Ciertamente, esa gloria divina se manifiesta con el verdadero Jesús de las Escrituras, no con los falsos Cristos que han venido a este mundo camuflados en textos bíblicos manipulados por los maestros de mentiras. Si la Escritura nos encomienda a examinar los espíritus para ver si son de Dios, hemos de ser capaces de hacerlo. Esto resulta posible porque hemos sido redimidos, porque tenemos el Espíritu de Dios y porque la palabra de Dios se ha convertido en nuestra lámpara. Si juzgamos a los espíritus (a las personas) para ver si son de Dios, lo hacemos por medio de la palabra como rasero espiritual y de autoridad. Al mismo tiempo, nos hacemos un favor para evitar sus trampas y contaminación espiritual; por otro lado, quitamos de la doctrina cristiana cualquier adhesión interpolada sagazmente por los que se disfrazan de ángeles de luz. Si juzgamos con justo juicio lo hacemos por medio del verdadero evangelio de Cristo.

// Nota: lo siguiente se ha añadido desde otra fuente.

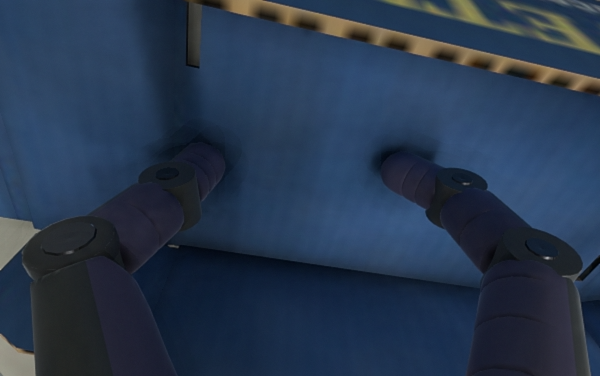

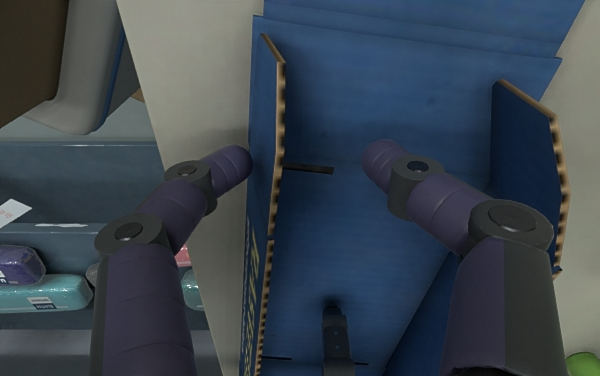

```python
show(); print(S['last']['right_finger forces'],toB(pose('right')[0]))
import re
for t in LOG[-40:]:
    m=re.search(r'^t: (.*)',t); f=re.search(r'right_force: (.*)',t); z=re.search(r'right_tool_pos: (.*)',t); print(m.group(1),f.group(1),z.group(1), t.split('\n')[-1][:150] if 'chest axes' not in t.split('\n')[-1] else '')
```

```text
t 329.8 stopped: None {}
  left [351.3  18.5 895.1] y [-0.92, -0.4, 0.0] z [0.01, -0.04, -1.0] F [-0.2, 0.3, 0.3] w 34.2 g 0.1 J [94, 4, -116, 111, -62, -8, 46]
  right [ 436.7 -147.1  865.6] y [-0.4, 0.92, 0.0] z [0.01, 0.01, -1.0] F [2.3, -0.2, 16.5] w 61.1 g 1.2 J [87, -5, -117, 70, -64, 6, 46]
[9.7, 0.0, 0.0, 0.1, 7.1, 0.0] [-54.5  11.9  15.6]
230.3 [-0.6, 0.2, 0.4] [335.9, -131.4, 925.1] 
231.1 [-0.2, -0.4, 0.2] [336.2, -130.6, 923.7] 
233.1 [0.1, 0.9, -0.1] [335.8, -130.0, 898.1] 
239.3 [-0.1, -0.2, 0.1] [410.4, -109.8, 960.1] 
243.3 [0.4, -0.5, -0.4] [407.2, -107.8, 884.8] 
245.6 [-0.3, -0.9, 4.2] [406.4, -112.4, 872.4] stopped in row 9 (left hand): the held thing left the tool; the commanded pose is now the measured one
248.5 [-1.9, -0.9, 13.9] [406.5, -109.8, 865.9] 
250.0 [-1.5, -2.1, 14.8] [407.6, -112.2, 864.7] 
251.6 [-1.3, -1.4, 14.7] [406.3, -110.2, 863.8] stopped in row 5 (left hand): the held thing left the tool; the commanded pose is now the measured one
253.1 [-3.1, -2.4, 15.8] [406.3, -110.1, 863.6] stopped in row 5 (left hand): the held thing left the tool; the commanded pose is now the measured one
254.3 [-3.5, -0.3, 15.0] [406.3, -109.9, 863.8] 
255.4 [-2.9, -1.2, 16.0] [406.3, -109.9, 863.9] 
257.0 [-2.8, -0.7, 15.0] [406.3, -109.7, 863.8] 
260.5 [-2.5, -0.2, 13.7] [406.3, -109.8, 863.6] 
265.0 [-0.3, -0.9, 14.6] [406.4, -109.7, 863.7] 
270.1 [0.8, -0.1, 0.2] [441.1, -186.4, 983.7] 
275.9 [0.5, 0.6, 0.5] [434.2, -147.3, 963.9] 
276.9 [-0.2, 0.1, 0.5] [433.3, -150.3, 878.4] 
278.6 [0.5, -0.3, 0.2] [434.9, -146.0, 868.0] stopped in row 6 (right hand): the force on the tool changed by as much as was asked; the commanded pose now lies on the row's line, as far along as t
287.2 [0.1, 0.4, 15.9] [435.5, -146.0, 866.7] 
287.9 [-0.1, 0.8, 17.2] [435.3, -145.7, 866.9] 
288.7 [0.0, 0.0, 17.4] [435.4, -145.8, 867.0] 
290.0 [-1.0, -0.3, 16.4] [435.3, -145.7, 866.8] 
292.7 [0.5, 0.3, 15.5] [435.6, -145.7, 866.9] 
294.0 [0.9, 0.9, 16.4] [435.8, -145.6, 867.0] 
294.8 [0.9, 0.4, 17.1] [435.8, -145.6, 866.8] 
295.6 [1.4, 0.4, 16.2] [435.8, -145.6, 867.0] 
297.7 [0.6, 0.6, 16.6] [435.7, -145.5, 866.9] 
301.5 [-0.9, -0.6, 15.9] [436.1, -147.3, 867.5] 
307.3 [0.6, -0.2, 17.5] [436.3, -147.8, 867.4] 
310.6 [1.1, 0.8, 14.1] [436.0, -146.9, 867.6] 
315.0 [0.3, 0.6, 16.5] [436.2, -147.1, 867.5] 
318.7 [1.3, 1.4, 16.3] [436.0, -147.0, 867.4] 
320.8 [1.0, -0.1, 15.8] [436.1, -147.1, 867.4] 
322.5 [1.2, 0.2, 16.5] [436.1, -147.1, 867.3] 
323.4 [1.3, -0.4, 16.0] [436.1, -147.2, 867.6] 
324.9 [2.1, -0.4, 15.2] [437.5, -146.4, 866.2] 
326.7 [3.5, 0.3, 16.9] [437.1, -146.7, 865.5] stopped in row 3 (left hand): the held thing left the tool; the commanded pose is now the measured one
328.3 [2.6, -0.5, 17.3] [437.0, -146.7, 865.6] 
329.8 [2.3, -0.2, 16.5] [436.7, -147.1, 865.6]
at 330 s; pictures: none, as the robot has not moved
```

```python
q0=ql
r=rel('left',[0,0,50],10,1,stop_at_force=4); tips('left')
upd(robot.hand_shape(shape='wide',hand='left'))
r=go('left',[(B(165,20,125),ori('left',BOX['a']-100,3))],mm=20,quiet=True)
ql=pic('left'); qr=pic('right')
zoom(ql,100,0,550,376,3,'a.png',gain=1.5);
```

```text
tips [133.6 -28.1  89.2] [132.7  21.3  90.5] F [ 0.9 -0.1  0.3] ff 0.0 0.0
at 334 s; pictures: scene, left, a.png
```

El pecado aparta al hombre de Dios, hace que Dios esté airado contra el impío todos los días. El infierno viene como irremediable destino de los pecadores irredentos, para aquellos a quienes la vida les vino como tragedia. Mejor les hubiera sido no haber nacido, pero el destino que el Padre fijó para cada quien obedece al plan decretado por Él como Dios inamovible. El lloro y el crujir de dientes no son una metáfora, el fuego que no se extingue y el gusano que no muere tampoco lo son. Pero si lo fueran, lo serían por igual de algo de terrible tormento, por los siglos de los siglos. Esa descripción de la muerte eterna debería hacernos correr de inmediato ante el trono de la gracia, a los pies del Todopoderoso. Sin embargo, la gente se burla, miles de ¨cristianos¨ dejaron de creer en la verdad de las palabras bíblicas respecto al infierno, otros nos hablan de que fue una invención religiosa para mantener adeptos en los templos.
Deberíamos pensar de qué vino a salvarnos Jesucristo. Nos vino a salvar del pecado y de la muerte eterna, de la condenación perpetua, para llevarnos al sitio donde mora el Padre. Nos amistó con Dios, habiéndonos reconciliado por su sangre en la cruz, de acuerdo a las Escrituras que dictaban que Jesús salvaría a su pueblo de sus pecados. El Señor lanzará al fuego eterno a sus enemigos, a los malvados a quienes les pagará conforme a sus obras, con el lloro y el crujir de dientes. Habrá fuego eterno y castigo eterno, como paga para todos los que han cometido pecado y que no han sido perdonados. Cualquiera que no fue hallado en el libro de la vida fue lanzado al lago de fuego, donde el humo de su tormento asciende por los siglos de los siglos, sin tener descanso noche y día.
Vuélvete ahora en amistad con él, y tendrás paz; y por ello te vendrá bien. Toma ahora la ley de su boca, y pon sus palabras en tu corazón. Si te volvieres al Omnipotente, serás edificado; alejarás de tu tienda la aflicción (Job 22:21-23).